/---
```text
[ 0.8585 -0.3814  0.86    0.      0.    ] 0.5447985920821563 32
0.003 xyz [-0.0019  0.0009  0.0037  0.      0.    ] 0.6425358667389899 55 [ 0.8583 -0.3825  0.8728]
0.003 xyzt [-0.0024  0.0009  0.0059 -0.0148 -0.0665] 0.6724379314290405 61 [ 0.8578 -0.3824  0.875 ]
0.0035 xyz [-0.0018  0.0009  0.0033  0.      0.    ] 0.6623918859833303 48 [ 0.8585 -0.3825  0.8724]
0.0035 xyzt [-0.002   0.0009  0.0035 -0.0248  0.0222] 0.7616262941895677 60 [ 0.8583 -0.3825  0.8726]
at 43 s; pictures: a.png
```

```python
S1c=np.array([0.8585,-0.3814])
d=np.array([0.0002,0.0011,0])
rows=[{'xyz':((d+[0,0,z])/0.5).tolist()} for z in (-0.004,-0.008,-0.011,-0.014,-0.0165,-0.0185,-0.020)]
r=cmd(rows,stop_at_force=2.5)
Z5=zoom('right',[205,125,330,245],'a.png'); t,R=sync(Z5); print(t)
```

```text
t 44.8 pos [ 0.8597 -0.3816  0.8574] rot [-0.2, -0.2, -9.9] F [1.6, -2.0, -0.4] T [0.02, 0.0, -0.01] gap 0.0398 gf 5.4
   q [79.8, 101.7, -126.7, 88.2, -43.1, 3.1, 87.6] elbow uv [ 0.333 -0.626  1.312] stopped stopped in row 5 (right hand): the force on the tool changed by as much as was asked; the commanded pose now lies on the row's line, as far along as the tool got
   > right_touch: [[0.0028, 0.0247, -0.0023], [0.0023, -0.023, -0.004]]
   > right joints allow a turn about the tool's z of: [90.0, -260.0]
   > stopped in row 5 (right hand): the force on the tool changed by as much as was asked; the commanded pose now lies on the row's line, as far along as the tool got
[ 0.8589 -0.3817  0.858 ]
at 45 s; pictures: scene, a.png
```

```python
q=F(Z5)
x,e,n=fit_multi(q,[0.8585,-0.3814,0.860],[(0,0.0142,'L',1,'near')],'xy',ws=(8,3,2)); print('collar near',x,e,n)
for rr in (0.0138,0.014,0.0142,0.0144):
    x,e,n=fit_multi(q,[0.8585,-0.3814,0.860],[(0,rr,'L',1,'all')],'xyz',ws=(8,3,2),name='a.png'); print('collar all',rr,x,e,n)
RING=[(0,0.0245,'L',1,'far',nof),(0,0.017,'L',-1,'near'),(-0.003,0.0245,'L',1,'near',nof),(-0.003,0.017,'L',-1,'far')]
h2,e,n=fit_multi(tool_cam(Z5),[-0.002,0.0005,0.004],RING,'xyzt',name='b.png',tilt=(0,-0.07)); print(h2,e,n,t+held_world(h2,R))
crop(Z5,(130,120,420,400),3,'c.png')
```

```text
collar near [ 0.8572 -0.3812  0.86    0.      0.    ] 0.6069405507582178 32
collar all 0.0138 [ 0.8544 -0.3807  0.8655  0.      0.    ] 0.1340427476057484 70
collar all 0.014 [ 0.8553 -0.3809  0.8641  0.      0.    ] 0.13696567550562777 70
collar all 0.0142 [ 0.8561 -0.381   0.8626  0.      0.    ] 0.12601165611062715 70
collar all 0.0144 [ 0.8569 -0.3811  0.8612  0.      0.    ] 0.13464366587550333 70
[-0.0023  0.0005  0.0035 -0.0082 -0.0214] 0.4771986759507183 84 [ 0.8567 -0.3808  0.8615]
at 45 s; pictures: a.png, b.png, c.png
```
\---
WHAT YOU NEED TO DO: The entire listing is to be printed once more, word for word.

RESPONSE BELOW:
```text
[ 0.8585 -0.3814  0.86    0.      0.    ] 0.5447985920821563 32
0.003 xyz [-0.0019  0.0009  0.0037  0.      0.    ] 0.6425358667389899 55 [ 0.8583 -0.3825  0.8728]
0.003 xyzt [-0.0024  0.0009  0.0059 -0.0148 -0.0665] 0.6724379314290405 61 [ 0.8578 -0.3824  0.875 ]
0.0035 xyz [-0.0018  0.0009  0.0033  0.      0.    ] 0.6623918859833303 48 [ 0.8585 -0.3825  0.8724]
0.0035 xyzt [-0.002   0.0009  0.0035 -0.0248  0.0222] 0.7616262941895677 60 [ 0.8583 -0.3825  0.8726]
at 43 s; pictures: a.png
```

```python
S1c=np.array([0.8585,-0.3814])
d=np.array([0.0002,0.0011,0])
rows=[{'xyz':((d+[0,0,z])/0.5).tolist()} for z in (-0.004,-0.008,-0.011,-0.014,-0.0165,-0.0185,-0.020)]
r=cmd(rows,stop_at_force=2.5)
Z5=zoom('right',[205,125,330,245],'a.png'); t,R=sync(Z5); print(t)
```

```text
t 44.8 pos [ 0.8597 -0.3816  0.8574] rot [-0.2, -0.2, -9.9] F [1.6, -2.0, -0.4] T [0.02, 0.0, -0.01] gap 0.0398 gf 5.4
   q [79.8, 101.7, -126.7, 88.2, -43.1, 3.1, 87.6] elbow uv [ 0.333 -0.626  1.312] stopped stopped in row 5 (right hand): the force on the tool changed by as much as was asked; the commanded pose now lies on the row's line, as far along as the tool got
   > right_touch: [[0.0028, 0.0247, -0.0023], [0.0023, -0.023, -0.004]]
   > right joints allow a turn about the tool's z of: [90.0, -260.0]
   > stopped in row 5 (right hand): the force on the tool changed by as much as was asked; the commanded pose now lies on the row's line, as far along as the tool got
[ 0.8589 -0.3817  0.858 ]
at 45 s; pictures: scene, a.png
```

```python
q=F(Z5)
x,e,n=fit_multi(q,[0.8585,-0.3814,0.860],[(0,0.0142,'L',1,'near')],'xy',ws=(8,3,2)); print('collar near',x,e,n)
for rr in (0.0138,0.014,0.0142,0.0144):
    x,e,n=fit_multi(q,[0.8585,-0.3814,0.860],[(0,rr,'L',1,'all')],'xyz',ws=(8,3,2),name='a.png'); print('collar all',rr,x,e,n)
RING=[(0,0.0245,'L',1,'far',nof),(0,0.017,'L',-1,'near'),(-0.003,0.0245,'L',1,'near',nof),(-0.003,0.017,'L',-1,'far')]
h2,e,n=fit_multi(tool_cam(Z5),[-0.002,0.0005,0.004],RING,'xyzt',name='b.png',tilt=(0,-0.07)); print(h2,e,n,t+held_world(h2,R))
crop(Z5,(130,120,420,400),3,'c.png')
```

```text
collar near [ 0.8572 -0.3812  0.86    0.      0.    ] 0.6069405507582178 32
collar all 0.0138 [ 0.8544 -0.3807  0.8655  0.      0.    ] 0.1340427476057484 70
collar all 0.014 [ 0.8553 -0.3809  0.8641  0.      0.    ] 0.13696567550562777 70
collar all 0.0142 [ 0.8561 -0.381   0.8626  0.      0.    ] 0.12601165611062715 70
collar all 0.0144 [ 0.8569 -0.3811  0.8612  0.      0.    ] 0.13464366587550333 70
[-0.0023  0.0005  0.0035 -0.0082 -0.0214] 0.4771986759507183 84 [ 0.8567 -0.3808  0.8615]
at 45 s; pictures: a.png, b.png, c.png
```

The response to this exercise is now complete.